В таком рассказчике «Сорочинской ярмарки» и «Майской ночи» Гоголь в 1831 года иронически персонифицировал себя самого, каким он был всего два года назад. Не желая жертвовать двумя самыми поэтичными повестями первой части своих «Вечеров», Гоголь уже в предисловии обнажает конфликтную несовместимость двух стилистических пластов книги. Выясняется, что нечетные повести рассказывает приезжий из Полтавы, а четные – дьячок Диканьской церкви. Два эти оригинала находятся в ссоре, и Рудый Панько явно держит сторону дьяка:
А один из гостей… Ну, тут же был такой панич, что хоть сейчас нарядить в заседатели и подкормии. Бывало, поставит перед собой палец и, глядя на него, пойдет рассказывать вычурно да хитро, как в печатных книжках! Иной раз слушаешь, слушаешь, да и раздумье нападет. Ничего, хоть убей, не понимаешь. Откуда он слов поднабрался таких! Фома Григорьевич раз ему насчет этого сплел присказку. (1, 105).
Во второй части «Вечеров» полтавский краснобай изгоняется с хутора, а тем самым – из книги.
2
Первоначально Гоголь считал, что, обладая запасом «малороссийских былей», он может продолжать «Вечера» в течение нескольких выпусков, а потому обещал в предисловии: «Лишь бы слушали да читали, а у меня, пожалуй, только лень рыться, наберется и на десять таких книжек» (1, 106). Однако в начале второй части он уже заявлял: «Вот вам и другая книжка, а лучше сказать, последняя» (1, 106). Мир предания уже прямо сталкивается с современностью и в конечном счете оказывается незащищенным, призрачным, условным.
Даже в «Ночи перед Рождеством», сюжетно наиболее близкой к «Майской ночи», рассказ не обособлен вовсе от прозаической повседневности. Как можно догадаться, ведет этот рассказ приезжий из Миргорода:
Приехал еще… вот позабыл, право, имя и фамилию… Осип… Осип… Боже мой, его знает весь Миргород! Он еще когда говорит, то всегда щелкнет наперед пальцем и подперетсяв боки… (1, 196).
Повествуя о забавной небывальщине, он не может, однако, отрешиться от живых впечатлений:
… ноги у черта были так тонки, что если бы такие имел яресковый голова, то он переломал бы их в первом казачке. Но зато сзади он был настоящий губернский стряпчий в мундире, потому что у него висел хвост такой острый и длинный, как теперешние мундирные фалды (1, 202).

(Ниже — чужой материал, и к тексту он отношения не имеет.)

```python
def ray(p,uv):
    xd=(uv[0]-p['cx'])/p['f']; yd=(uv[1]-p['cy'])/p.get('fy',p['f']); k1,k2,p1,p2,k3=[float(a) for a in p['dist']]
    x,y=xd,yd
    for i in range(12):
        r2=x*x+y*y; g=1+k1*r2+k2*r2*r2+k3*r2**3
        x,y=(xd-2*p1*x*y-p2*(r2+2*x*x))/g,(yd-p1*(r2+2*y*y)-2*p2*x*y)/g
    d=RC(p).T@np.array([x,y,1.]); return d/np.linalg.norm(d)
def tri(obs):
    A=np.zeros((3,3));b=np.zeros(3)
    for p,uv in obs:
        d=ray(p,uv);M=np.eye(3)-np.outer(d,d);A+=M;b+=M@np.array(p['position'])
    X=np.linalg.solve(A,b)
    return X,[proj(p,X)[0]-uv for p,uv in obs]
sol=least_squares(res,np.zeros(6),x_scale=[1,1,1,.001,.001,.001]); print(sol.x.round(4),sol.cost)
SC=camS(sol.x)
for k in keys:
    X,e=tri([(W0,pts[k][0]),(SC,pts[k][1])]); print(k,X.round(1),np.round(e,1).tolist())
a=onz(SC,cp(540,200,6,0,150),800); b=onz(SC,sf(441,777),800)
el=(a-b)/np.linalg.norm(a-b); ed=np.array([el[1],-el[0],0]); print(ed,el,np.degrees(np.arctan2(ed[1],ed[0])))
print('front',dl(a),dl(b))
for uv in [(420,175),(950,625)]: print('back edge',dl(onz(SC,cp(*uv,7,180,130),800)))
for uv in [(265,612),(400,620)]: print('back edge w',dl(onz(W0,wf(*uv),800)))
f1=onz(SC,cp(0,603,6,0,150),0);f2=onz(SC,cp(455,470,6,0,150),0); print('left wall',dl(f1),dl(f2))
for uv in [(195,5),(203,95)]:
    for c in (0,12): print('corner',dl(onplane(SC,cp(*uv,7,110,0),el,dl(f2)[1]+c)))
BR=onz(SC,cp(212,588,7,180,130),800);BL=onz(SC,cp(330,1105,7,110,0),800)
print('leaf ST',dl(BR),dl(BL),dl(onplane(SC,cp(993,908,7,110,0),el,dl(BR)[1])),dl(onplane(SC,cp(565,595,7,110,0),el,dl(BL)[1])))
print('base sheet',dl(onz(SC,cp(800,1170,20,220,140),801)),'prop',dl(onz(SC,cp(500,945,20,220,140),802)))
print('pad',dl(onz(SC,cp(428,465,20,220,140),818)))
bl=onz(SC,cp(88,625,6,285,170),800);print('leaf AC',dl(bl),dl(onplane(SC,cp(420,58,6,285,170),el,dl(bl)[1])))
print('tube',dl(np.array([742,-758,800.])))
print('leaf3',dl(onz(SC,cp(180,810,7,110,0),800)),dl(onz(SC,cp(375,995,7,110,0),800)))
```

Попутно, хотя и некстати, вспоминаются и сорочинский заседатель, и судья, и городничий, и подкормий, и канцелярист волостного писаря и проч. Современные подробности по-гоголевски (как у зрелого Гоголя) здесь представлены чрезмерно, но сам опыт бытописания писатель не в последнюю очередь черпает в пушкинских повестях, доводя его до гротесковых пределов.
Стремительное мужание таланта Гоголя не в последнюю очередь объяснялось тем, что с 1831 года он очутился в среде ведущих русских писателей. «Все лето я прожил в Павловске и в Царском Селе, – пишет он 2 ноября 1831 года А. С. Данилевскому. – Почти каждый вечер собирались мы: Жуковский, Пушкин и я. О, если бы ты знал, сколько прелестей вышло из-под пера сих мужей. У Пушкина повесть, октавами писанная „Кухарка“, в которой вся Коломна и петербургская природа живая. – Кроме того, сказки русские, народные – не то, что „Руслан и Людмила“, но совершенно русские. Одна даже писана без размера, только с рифмами и прелесть невообразимая…» (1, 214). В полной мере воссоздать эти контакты невозможно, но все-таки стоит попытаться выделить пушкинское начало в повестях, которые Гоголь писал летом 1831 года и которые вошли потом во вторую часть «Вечеров на хуторе близ Диканьки».
Может показаться случайным некоторая сюжетная перекличка «Ночи перед Рождеством» с лицейской поэмой Пушкина «Монах», где использовано житие Иоанна Новгородского, слетавшего на бесе в Иерусалим. Но в том, что, изображая одураченного Вакулой черта, Гоголь вспоминал забавного бесенка из сказки о Балде, сомневаться, как нам кажется, не приходится.